C’est aussi une manière d’assimiler les principaux acteurs des gilets jaunes, c’est-à-dire les classes moyennes et populaires des petites villes et des campagnes, à une image méprisante de « beaufs » rétrogrades – là encore, un raccourci facile pour décrédibiliser le mouvement qui, certes, regroupe différentes catégories de population, parfois avec des opinions rétrogrades, mais qui dans l’ensemble exprime des aspirations légitimes et progressistes, notamment la lutte contre l’injustice fiscale et contre la baisse du pouvoir d’achat.

Les organisations patronales se sont par ailleurs opposées au mouvement. Ainsi les transporteurs routiers, mais aussi l’Union des entreprises de proximité, la Confédération des petites et moyennes entreprises ainsi que le Medef se sont dissociés publiquement des « gilets jaunes ».
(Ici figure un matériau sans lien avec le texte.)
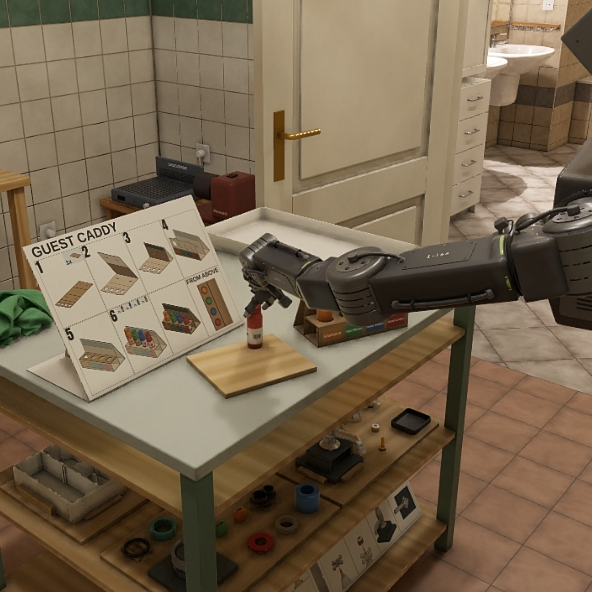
Ce qui a poussé le gouvernement à tenter d’être dialoguant avec ce mouvement, c’est non seulement son acceptation large dans la société (73% disent soutenir les gilets jaunes) mais surtout car les gilets jaunes représentent pour beaucoup la base sociale de Macron, c’est-à-dire les catégories socio-professionnelles ayant voté pour lui et dont il cherche à maintenir l’adhésion en vue des prochaines élections. Le gouvernement a donc dû tenter d’apaiser lui-même la colère avec des mesures telles que la généralisation du chèque énergie ou encore le vote à la dernière minute, vendredi 16 novembre, de dispositifs censés désamorcer la gronde.
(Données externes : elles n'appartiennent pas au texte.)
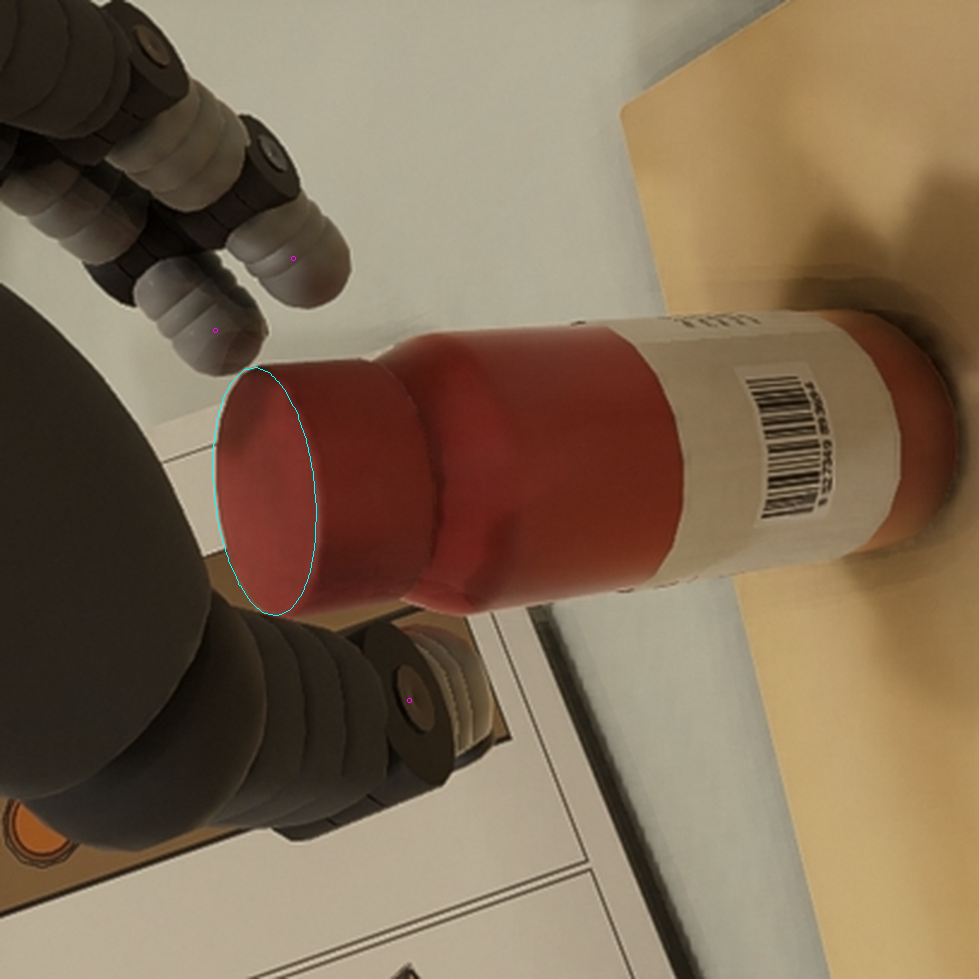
Oui mais voilà ; au vu de la tournure que prend le mouvement, qui perdure et se durcit lui aussi, le gouvernement commence à sentir que la colère est profonde et qu’elle n’est pas prête de s’éteindre. Dans cette situation, le gouvernement n’a pas de relais. Ainsi, comme à son habitude, le gouvernement ne sait pas faire autrement que de passer en bulldozer pour écraser les contestations à sa politique. C’est le sens des dernières déclarations d’Édouard Philippe aux députés En Marche : "Nous allons faire ce sur quoi nous nous sommes engagés" ; « nous gagnerons collectivement par la cohérence, la constance et la détermination ».

Démontrant une certaine fébrilité, Emmanuel Macron lui-même est sorti de son mutisme, lui qui était en déplacement à l’étranger et avait déclaré dimanche qu’il ne s’exprimerait qu’ « en temps voulu ». Ainsi, il a profité d’être à l’extérieur pour se poser en arbitre de la situation, laissant Castaner et Philippe endosser le mauvais rôle. Le président tente d’afficher un profil ferme mais tranquille, prônant le « dialogue » et « l’explication » mais surtout pas un changement de cap de la part du pouvoir.

Macron, qui avait tant souhaité « passer au dessus des corps intermédiaires » ne peut plus compter sur ceux-ci pour canaliser la colère. Le mouvement étant relativement spontané et n’étant pas encadré par ces « corps intermédiaires » que sont les syndicats – ce qui s’exprime notamment par un mouvement « sans leader » –, Macron n’a personne avec qui discuter pour calmer le jeu. Pour tenter de reprendre la main, pas d’autres solutions que de durcir le ton – mais il n’est pas garanti que cela fonctionne.